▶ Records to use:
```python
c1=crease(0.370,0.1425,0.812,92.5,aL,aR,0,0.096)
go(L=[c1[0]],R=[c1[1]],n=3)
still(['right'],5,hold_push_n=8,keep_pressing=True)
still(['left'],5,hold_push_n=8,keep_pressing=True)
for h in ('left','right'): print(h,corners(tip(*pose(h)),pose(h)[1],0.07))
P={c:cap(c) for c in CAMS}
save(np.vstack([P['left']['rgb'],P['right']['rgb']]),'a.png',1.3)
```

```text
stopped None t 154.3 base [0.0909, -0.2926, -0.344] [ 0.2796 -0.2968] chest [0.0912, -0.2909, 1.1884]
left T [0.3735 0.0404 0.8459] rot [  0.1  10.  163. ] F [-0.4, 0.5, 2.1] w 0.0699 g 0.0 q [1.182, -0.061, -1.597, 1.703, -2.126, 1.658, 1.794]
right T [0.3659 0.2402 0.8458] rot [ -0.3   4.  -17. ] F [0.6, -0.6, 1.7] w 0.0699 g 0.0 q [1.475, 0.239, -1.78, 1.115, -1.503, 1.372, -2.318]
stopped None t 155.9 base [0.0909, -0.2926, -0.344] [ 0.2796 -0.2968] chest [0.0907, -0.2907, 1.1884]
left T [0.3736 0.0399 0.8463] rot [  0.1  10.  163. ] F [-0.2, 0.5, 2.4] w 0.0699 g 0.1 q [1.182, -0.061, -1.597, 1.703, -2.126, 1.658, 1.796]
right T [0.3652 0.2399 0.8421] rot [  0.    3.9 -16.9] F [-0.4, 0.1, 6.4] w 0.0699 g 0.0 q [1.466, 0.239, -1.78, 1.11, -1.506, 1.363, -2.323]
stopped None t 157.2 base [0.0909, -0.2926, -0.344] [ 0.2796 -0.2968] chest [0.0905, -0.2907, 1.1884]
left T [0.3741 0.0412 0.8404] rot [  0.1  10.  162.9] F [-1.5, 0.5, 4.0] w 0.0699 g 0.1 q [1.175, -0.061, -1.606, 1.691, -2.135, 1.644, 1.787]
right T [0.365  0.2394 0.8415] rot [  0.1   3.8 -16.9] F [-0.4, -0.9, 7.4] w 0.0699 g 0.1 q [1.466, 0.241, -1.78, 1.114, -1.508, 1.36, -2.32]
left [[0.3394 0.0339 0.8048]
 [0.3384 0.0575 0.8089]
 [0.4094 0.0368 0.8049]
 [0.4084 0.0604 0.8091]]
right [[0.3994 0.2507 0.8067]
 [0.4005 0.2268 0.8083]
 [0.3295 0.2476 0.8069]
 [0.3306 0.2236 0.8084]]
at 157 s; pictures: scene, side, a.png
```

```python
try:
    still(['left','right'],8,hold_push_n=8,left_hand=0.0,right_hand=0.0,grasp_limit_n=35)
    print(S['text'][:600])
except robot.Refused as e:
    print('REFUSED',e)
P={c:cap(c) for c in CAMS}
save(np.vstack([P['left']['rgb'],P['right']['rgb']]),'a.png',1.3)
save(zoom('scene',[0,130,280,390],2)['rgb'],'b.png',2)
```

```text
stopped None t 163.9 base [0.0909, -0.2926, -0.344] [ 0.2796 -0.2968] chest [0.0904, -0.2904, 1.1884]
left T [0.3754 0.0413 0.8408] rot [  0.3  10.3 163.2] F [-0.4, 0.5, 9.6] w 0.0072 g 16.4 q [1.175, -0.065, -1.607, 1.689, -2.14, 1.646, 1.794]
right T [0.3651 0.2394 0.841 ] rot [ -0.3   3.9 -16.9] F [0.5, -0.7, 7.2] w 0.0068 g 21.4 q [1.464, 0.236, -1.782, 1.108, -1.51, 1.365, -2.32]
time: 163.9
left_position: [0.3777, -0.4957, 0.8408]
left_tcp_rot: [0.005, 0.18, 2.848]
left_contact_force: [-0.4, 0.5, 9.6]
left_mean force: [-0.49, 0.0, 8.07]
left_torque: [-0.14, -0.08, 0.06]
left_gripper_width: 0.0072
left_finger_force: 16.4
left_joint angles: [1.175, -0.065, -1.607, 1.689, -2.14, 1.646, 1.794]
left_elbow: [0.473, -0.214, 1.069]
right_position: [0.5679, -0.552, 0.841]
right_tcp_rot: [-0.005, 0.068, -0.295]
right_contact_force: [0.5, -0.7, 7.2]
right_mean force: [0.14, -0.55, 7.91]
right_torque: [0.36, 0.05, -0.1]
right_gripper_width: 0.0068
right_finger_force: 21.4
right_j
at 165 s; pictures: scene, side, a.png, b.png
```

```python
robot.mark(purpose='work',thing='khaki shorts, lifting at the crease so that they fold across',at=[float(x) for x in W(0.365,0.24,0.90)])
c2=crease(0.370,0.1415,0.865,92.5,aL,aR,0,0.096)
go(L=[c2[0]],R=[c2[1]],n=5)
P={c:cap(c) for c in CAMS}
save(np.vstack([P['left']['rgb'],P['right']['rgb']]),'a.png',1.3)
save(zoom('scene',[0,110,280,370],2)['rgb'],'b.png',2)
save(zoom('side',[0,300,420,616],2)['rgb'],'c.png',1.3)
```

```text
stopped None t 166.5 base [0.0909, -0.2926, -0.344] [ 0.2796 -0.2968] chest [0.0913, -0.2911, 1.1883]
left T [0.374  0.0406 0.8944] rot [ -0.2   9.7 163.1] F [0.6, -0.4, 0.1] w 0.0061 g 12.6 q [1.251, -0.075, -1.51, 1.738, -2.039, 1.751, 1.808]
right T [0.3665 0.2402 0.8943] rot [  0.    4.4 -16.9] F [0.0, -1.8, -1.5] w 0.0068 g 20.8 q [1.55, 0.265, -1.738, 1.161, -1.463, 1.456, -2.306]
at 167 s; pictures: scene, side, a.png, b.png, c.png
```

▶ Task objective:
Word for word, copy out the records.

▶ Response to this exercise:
```python
c1=crease(0.370,0.1425,0.812,92.5,aL,aR,0,0.096)
go(L=[c1[0]],R=[c1[1]],n=3)
still(['right'],5,hold_push_n=8,keep_pressing=True)
still(['left'],5,hold_push_n=8,keep_pressing=True)
for h in ('left','right'): print(h,corners(tip(*pose(h)),pose(h)[1],0.07))
P={c:cap(c) for c in CAMS}
save(np.vstack([P['left']['rgb'],P['right']['rgb']]),'a.png',1.3)
```

```text
stopped None t 154.3 base [0.0909, -0.2926, -0.344] [ 0.2796 -0.2968] chest [0.0912, -0.2909, 1.1884]
left T [0.3735 0.0404 0.8459] rot [  0.1  10.  163. ] F [-0.4, 0.5, 2.1] w 0.0699 g 0.0 q [1.182, -0.061, -1.597, 1.703, -2.126, 1.658, 1.794]
right T [0.3659 0.2402 0.8458] rot [ -0.3   4.  -17. ] F [0.6, -0.6, 1.7] w 0.0699 g 0.0 q [1.475, 0.239, -1.78, 1.115, -1.503, 1.372, -2.318]
stopped None t 155.9 base [0.0909, -0.2926, -0.344] [ 0.2796 -0.2968] chest [0.0907, -0.2907, 1.1884]
left T [0.3736 0.0399 0.8463] rot [  0.1  10.  163. ] F [-0.2, 0.5, 2.4] w 0.0699 g 0.1 q [1.182, -0.061, -1.597, 1.703, -2.126, 1.658, 1.796]
right T [0.3652 0.2399 0.8421] rot [  0.    3.9 -16.9] F [-0.4, 0.1, 6.4] w 0.0699 g 0.0 q [1.466, 0.239, -1.78, 1.11, -1.506, 1.363, -2.323]
stopped None t 157.2 base [0.0909, -0.2926, -0.344] [ 0.2796 -0.2968] chest [0.0905, -0.2907, 1.1884]
left T [0.3741 0.0412 0.8404] rot [  0.1  10.  162.9] F [-1.5, 0.5, 4.0] w 0.0699 g 0.1 q [1.175, -0.061, -1.606, 1.691, -2.135, 1.644, 1.787]
right T [0.365  0.2394 0.8415] rot [  0.1   3.8 -16.9] F [-0.4, -0.9, 7.4] w 0.0699 g 0.1 q [1.466, 0.241, -1.78, 1.114, -1.508, 1.36, -2.32]
left [[0.3394 0.0339 0.8048]
 [0.3384 0.0575 0.8089]
 [0.4094 0.0368 0.8049]
 [0.4084 0.0604 0.8091]]
right [[0.3994 0.2507 0.8067]
 [0.4005 0.2268 0.8083]
 [0.3295 0.2476 0.8069]
 [0.3306 0.2236 0.8084]]
at 157 s; pictures: scene, side, a.png
```

```python
try:
    still(['left','right'],8,hold_push_n=8,left_hand=0.0,right_hand=0.0,grasp_limit_n=35)
    print(S['text'][:600])
except robot.Refused as e:
    print('REFUSED',e)
P={c:cap(c) for c in CAMS}
save(np.vstack([P['left']['rgb'],P['right']['rgb']]),'a.png',1.3)
save(zoom('scene',[0,130,280,390],2)['rgb'],'b.png',2)
```

```text
stopped None t 163.9 base [0.0909, -0.2926, -0.344] [ 0.2796 -0.2968] chest [0.0904, -0.2904, 1.1884]
left T [0.3754 0.0413 0.8408] rot [  0.3  10.3 163.2] F [-0.4, 0.5, 9.6] w 0.0072 g 16.4 q [1.175, -0.065, -1.607, 1.689, -2.14, 1.646, 1.794]
right T [0.3651 0.2394 0.841 ] rot [ -0.3   3.9 -16.9] F [0.5, -0.7, 7.2] w 0.0068 g 21.4 q [1.464, 0.236, -1.782, 1.108, -1.51, 1.365, -2.32]
time: 163.9
left_position: [0.3777, -0.4957, 0.8408]
left_tcp_rot: [0.005, 0.18, 2.848]
left_contact_force: [-0.4, 0.5, 9.6]
left_mean force: [-0.49, 0.0, 8.07]
left_torque: [-0.14, -0.08, 0.06]
left_gripper_width: 0.0072
left_finger_force: 16.4
left_joint angles: [1.175, -0.065, -1.607, 1.689, -2.14, 1.646, 1.794]
left_elbow: [0.473, -0.214, 1.069]
right_position: [0.5679, -0.552, 0.841]
right_tcp_rot: [-0.005, 0.068, -0.295]
right_contact_force: [0.5, -0.7, 7.2]
right_mean force: [0.14, -0.55, 7.91]
right_torque: [0.36, 0.05, -0.1]
right_gripper_width: 0.0068
right_finger_force: 21.4
right_j
at 165 s; pictures: scene, side, a.png, b.png
```

```python
robot.mark(purpose='work',thing='khaki shorts, lifting at the crease so that they fold across',at=[float(x) for x in W(0.365,0.24,0.90)])
c2=crease(0.370,0.1415,0.865,92.5,aL,aR,0,0.096)
go(L=[c2[0]],R=[c2[1]],n=5)
P={c:cap(c) for c in CAMS}
save(np.vstack([P['left']['rgb'],P['right']['rgb']]),'a.png',1.3)
save(zoom('scene',[0,110,280,370],2)['rgb'],'b.png',2)
save(zoom('side',[0,300,420,616],2)['rgb'],'c.png',1.3)
```

```text
stopped None t 166.5 base [0.0909, -0.2926, -0.344] [ 0.2796 -0.2968] chest [0.0913, -0.2911, 1.1883]
left T [0.374  0.0406 0.8944] rot [ -0.2   9.7 163.1] F [0.6, -0.4, 0.1] w 0.0061 g 12.6 q [1.251, -0.075, -1.51, 1.738, -2.039, 1.751, 1.808]
right T [0.3665 0.2402 0.8943] rot [  0.    4.4 -16.9] F [0.0, -1.8, -1.5] w 0.0068 g 20.8 q [1.55, 0.265, -1.738, 1.161, -1.463, 1.456, -2.306]
at 167 s; pictures: scene, side, a.png, b.png, c.png
```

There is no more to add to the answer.